Bien que souffrant de la comparaison avec "Prey", "Batman et les monstres" est une histoire solide mêlant ambiance de polar et récit fantastique. Dommage pour les dialogues et la sous-intrigue entre Madison et Maroni, qui n'apporte pas grand-chose au récit.

Mon verdict : ★★★☆☆

3 commentaires:

  1. Je me souviens de cette histoire qui aurait pu avoir sa place dans la série Legends of the Dark Knight quand elle existait encore : comme tu le fais remarquer, un récit qui se situe au début de la carrière de Batman.
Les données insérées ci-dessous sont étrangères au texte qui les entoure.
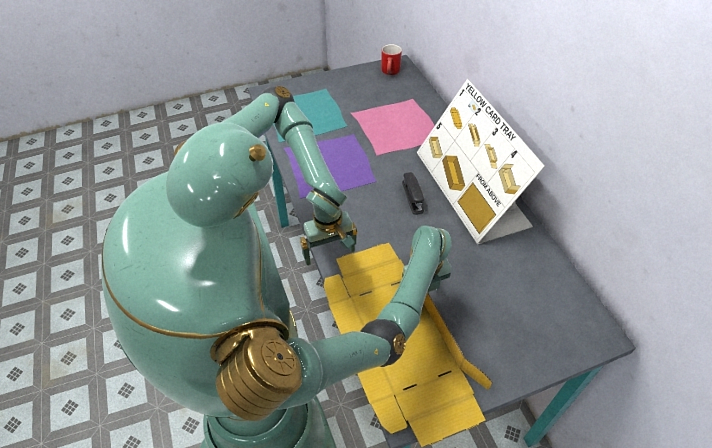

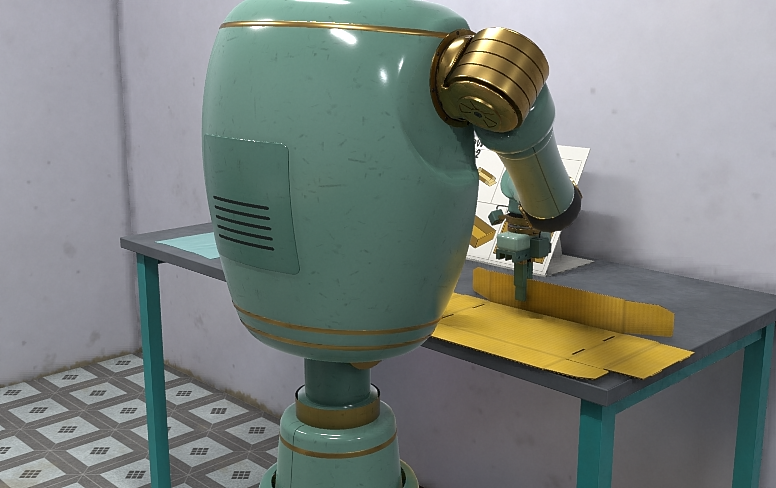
    Pour la petite histoire, Matt Wagner reprend et développe une histoire initialement parue dans Batman #1 en 1940.

    En relisant mon commentaire qui date (2009), je me rends compte que 'avais été plus enthousiaste que toi. D'un autre côté, j'anticipais déjà ce que je venais chercher car j'avais eu l'occasion de lire l'excellent crossover Batman / Grendel, réalisé par le même Matt Wagner dont la série Grendel et la série Mage m'ont enthousiasmé.

    Le commentaire de l'époque (beaucoup plus court) :

    Matt Wagner mêle adroitement les aspects très ordinaires, mondains de la vie Bruce Wayne, ses rendez-vous amoureux manqués, ses échanges sarcastiques avec Alfred et ses acrobaties en tant que Batman. Il a choisi de situer son histoire au tout début du mythe ce qui lui permet de nous faire découvrir le métier de Batman en même temps que son personnage principal, et d'inclure des erreurs de débutant qui lui donne plus crédibilité et d'humanité. Ce point de vue procure une fraîcheur bienvenue à l'histoire et la naïveté de Bruce Wayne confronté à ses premiers véritables monstres fait surgir, pa contraste, des instants poétiques inattendus.

    Je ne saurais trop vous recommander cette histoire qui sait nous faire redécouvrir un personnage que l'on croyait connaître. De plus Matt Wagner est un professionnel chevronné qui donne un ton unique à sa narration à la fois par le point de vue de débutant qu'il fait adopter à Batman, et à la fois par des dessins d'une précision exquise où chaque trait est nécessaire, où il n'y a pas de place pour le superflu ou l’esbroufe gratuite. Tout est parfaitement maîtrisé. Et le mieux, c'est qu'après ce tome, il y en a un deuxième dans la même veine : Batman and the Mad Monk encore meilleur.

    RépondreSupprimer
    Réponses
    1. La première lecture m'avait bien plus enthousiasmé que la seconde. Je n'aurais pas dû lire cet album en ayant "Prey" à l'esprit. Mais il se trouve que c'était mon état d'esprit à l'époque de cette relecture.

      Supprimer
    2. Prey : un autre exemple d'histoire qui a fixé ma représentation mentale d'un personnage. Dorénavant, je compare chaque apparition de Hugo Strange à cette première version par Doug Moench & Paul Gulacy.